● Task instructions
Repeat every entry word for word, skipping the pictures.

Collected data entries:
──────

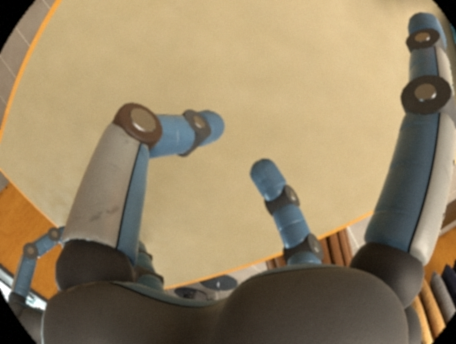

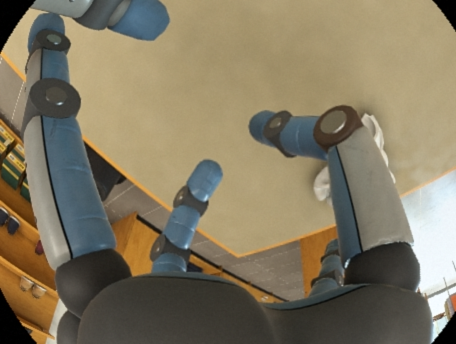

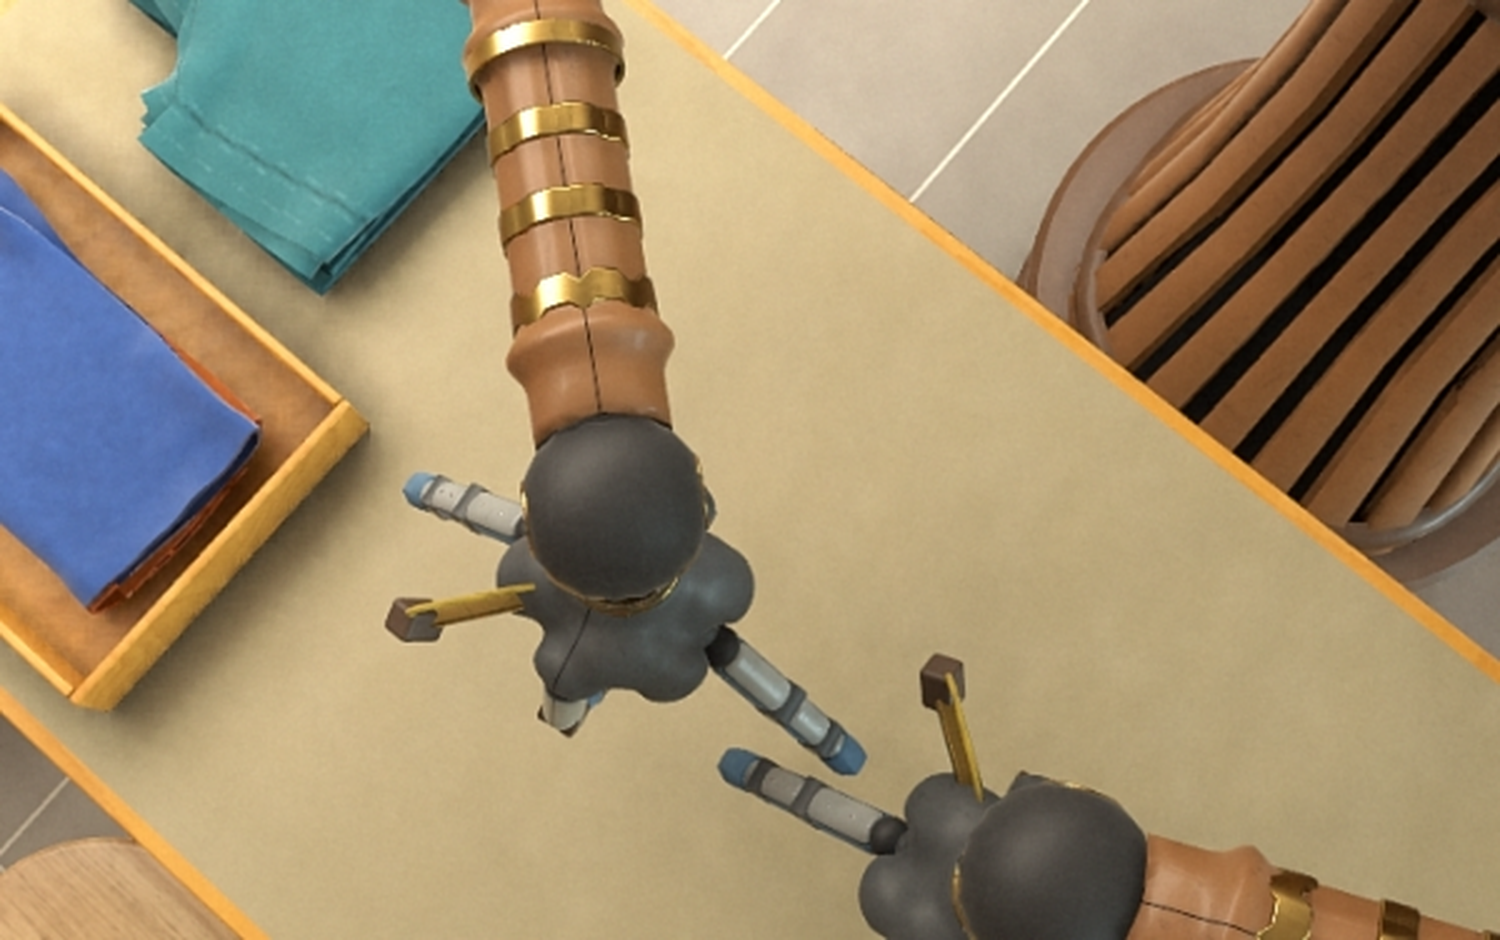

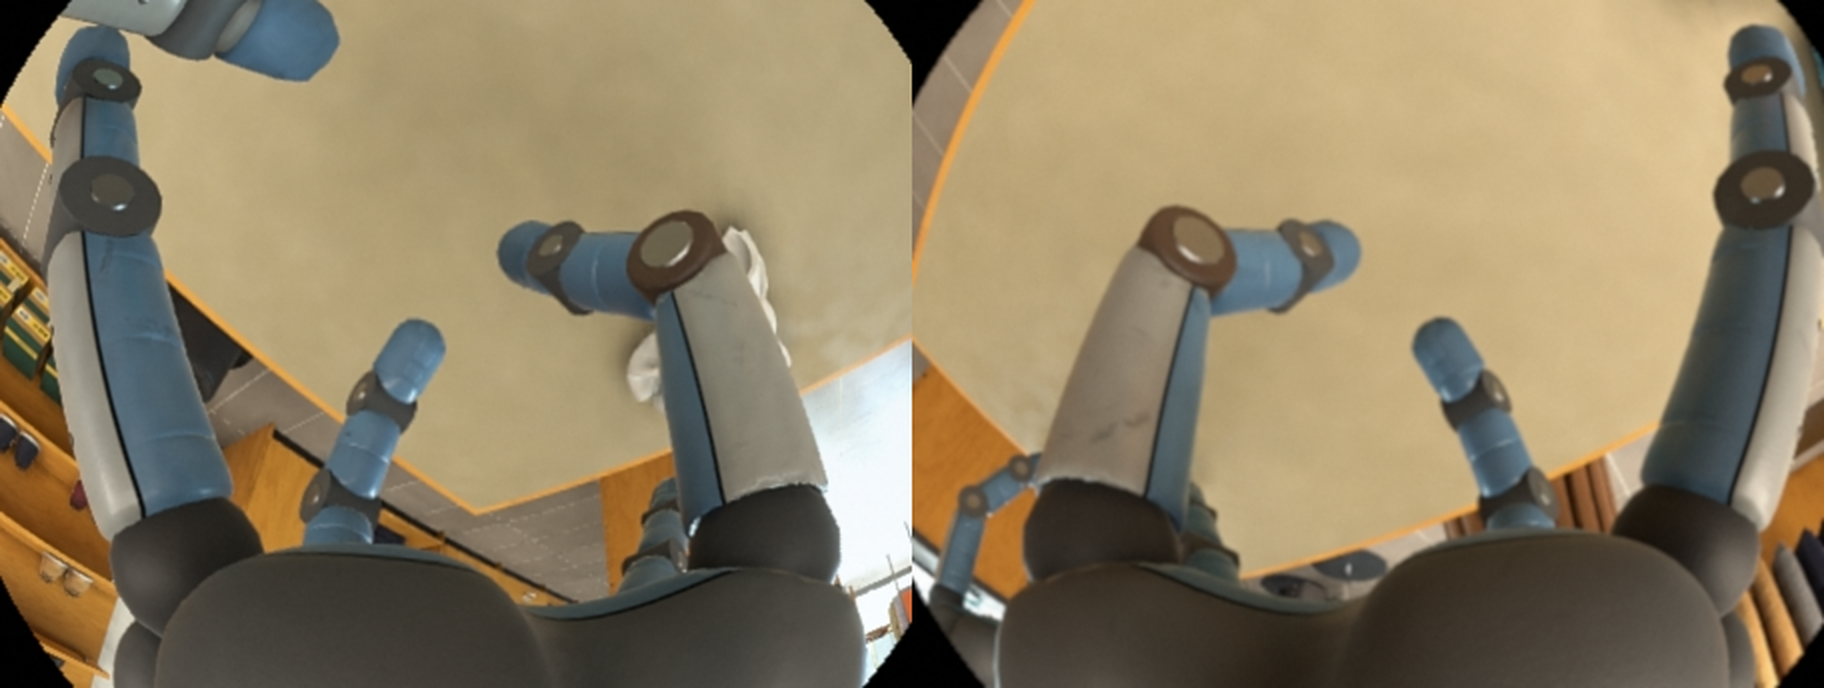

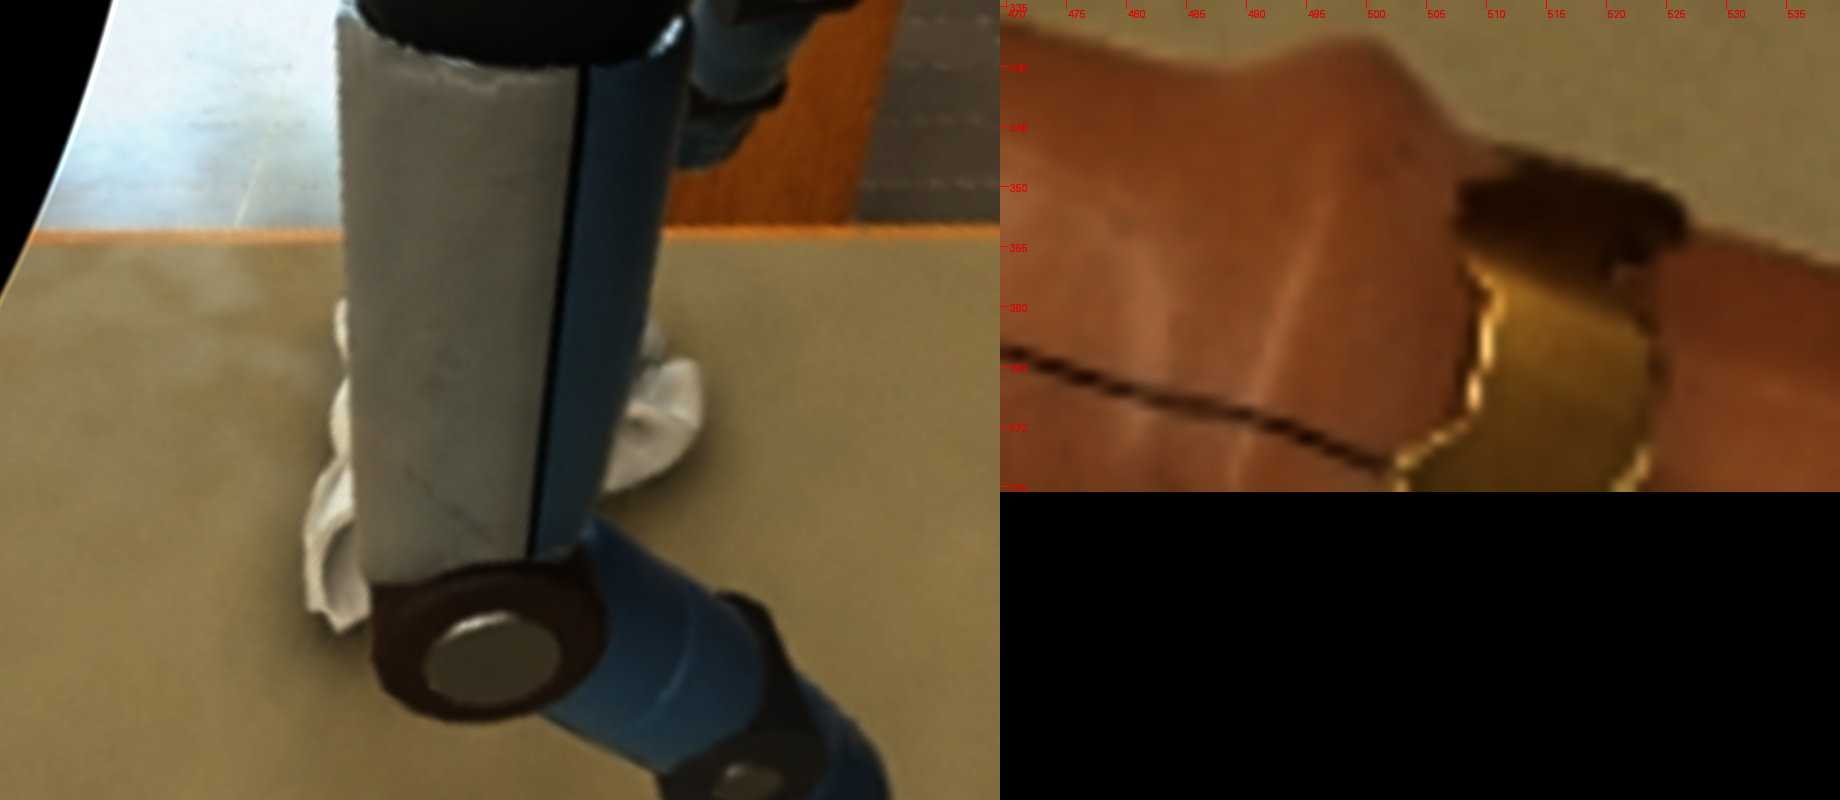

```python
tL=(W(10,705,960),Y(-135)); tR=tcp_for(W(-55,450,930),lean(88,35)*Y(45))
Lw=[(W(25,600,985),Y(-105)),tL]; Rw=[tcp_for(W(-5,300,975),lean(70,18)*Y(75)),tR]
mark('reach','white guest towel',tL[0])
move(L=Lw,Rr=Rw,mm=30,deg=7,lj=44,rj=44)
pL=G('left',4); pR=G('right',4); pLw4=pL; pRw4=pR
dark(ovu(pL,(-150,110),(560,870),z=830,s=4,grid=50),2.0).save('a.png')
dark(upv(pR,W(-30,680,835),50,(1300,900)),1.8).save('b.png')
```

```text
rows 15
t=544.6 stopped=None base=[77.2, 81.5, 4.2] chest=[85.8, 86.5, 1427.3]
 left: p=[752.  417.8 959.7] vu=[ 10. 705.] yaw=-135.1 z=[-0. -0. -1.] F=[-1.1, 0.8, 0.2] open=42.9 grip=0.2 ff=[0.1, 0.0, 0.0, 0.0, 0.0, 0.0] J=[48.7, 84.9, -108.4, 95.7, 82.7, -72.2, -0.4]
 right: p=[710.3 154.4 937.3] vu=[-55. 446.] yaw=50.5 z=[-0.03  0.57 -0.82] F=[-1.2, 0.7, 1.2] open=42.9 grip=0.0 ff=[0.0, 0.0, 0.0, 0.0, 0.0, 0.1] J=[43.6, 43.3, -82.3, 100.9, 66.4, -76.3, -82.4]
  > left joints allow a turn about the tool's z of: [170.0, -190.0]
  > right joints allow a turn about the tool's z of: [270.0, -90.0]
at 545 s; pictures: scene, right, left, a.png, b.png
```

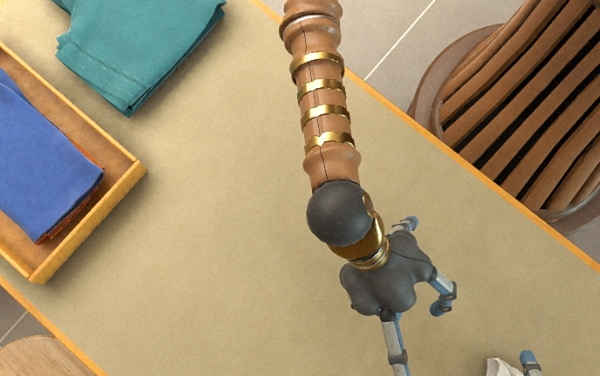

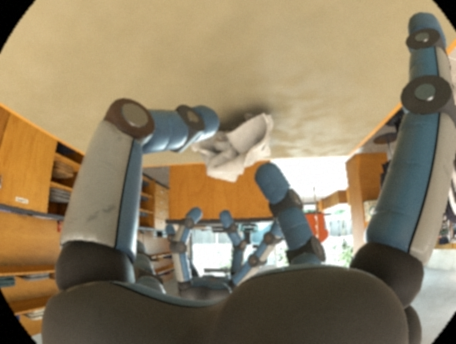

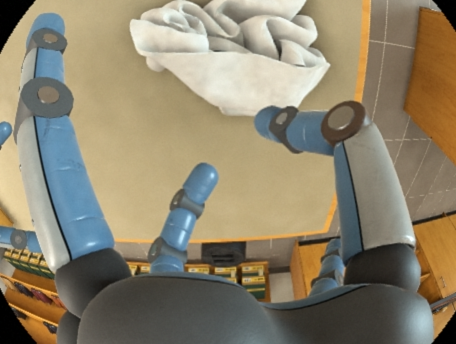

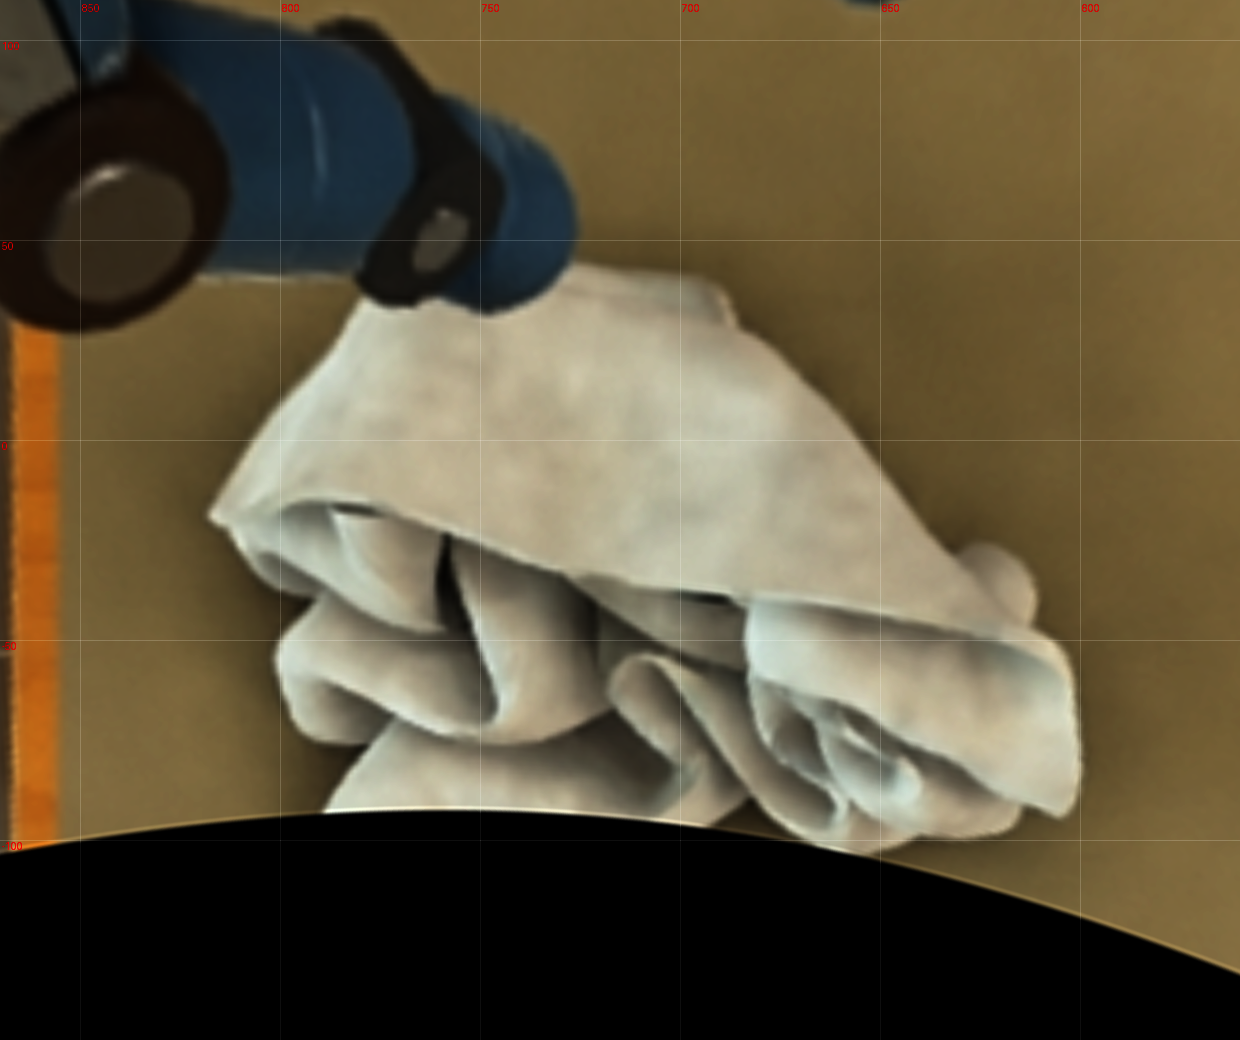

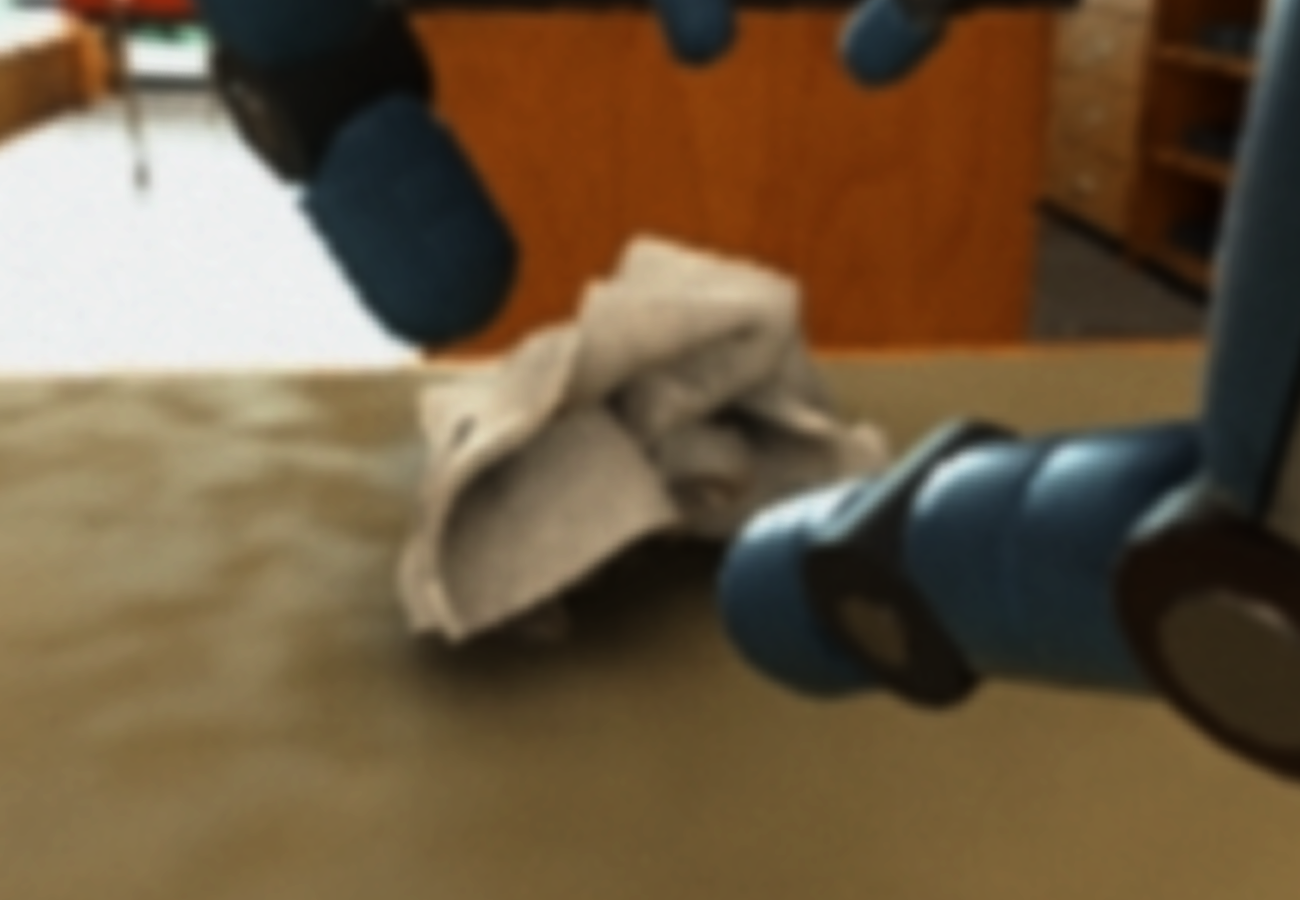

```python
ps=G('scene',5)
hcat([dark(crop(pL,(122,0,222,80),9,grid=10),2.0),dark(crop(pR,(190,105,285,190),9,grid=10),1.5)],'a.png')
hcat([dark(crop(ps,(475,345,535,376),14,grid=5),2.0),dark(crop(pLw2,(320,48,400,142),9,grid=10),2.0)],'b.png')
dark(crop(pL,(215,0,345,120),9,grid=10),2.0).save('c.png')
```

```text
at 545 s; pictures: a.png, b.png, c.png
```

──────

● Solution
```python
tL=(W(10,705,960),Y(-135)); tR=tcp_for(W(-55,450,930),lean(88,35)*Y(45))
Lw=[(W(25,600,985),Y(-105)),tL]; Rw=[tcp_for(W(-5,300,975),lean(70,18)*Y(75)),tR]
mark('reach','white guest towel',tL[0])
move(L=Lw,Rr=Rw,mm=30,deg=7,lj=44,rj=44)
pL=G('left',4); pR=G('right',4); pLw4=pL; pRw4=pR
dark(ovu(pL,(-150,110),(560,870),z=830,s=4,grid=50),2.0).save('a.png')
dark(upv(pR,W(-30,680,835),50,(1300,900)),1.8).save('b.png')
```

```text
rows 15
t=544.6 stopped=None base=[77.2, 81.5, 4.2] chest=[85.8, 86.5, 1427.3]
 left: p=[752.  417.8 959.7] vu=[ 10. 705.] yaw=-135.1 z=[-0. -0. -1.] F=[-1.1, 0.8, 0.2] open=42.9 grip=0.2 ff=[0.1, 0.0, 0.0, 0.0, 0.0, 0.0] J=[48.7, 84.9, -108.4, 95.7, 82.7, -72.2, -0.4]
 right: p=[710.3 154.4 937.3] vu=[-55. 446.] yaw=50.5 z=[-0.03  0.57 -0.82] F=[-1.2, 0.7, 1.2] open=42.9 grip=0.0 ff=[0.0, 0.0, 0.0, 0.0, 0.0, 0.1] J=[43.6, 43.3, -82.3, 100.9, 66.4, -76.3, -82.4]
  > left joints allow a turn about the tool's z of: [170.0, -190.0]
  > right joints allow a turn about the tool's z of: [270.0, -90.0]
at 545 s; pictures: scene, right, left, a.png, b.png
```






```python
ps=G('scene',5)
hcat([dark(crop(pL,(122,0,222,80),9,grid=10),2.0),dark(crop(pR,(190,105,285,190),9,grid=10),1.5)],'a.png')
hcat([dark(crop(ps,(475,345,535,376),14,grid=5),2.0),dark(crop(pLw2,(320,48,400,142),9,grid=10),2.0)],'b.png')
dark(crop(pL,(215,0,345,120),9,grid=10),2.0).save('c.png')
```

```text
at 545 s; pictures: a.png, b.png, c.png
```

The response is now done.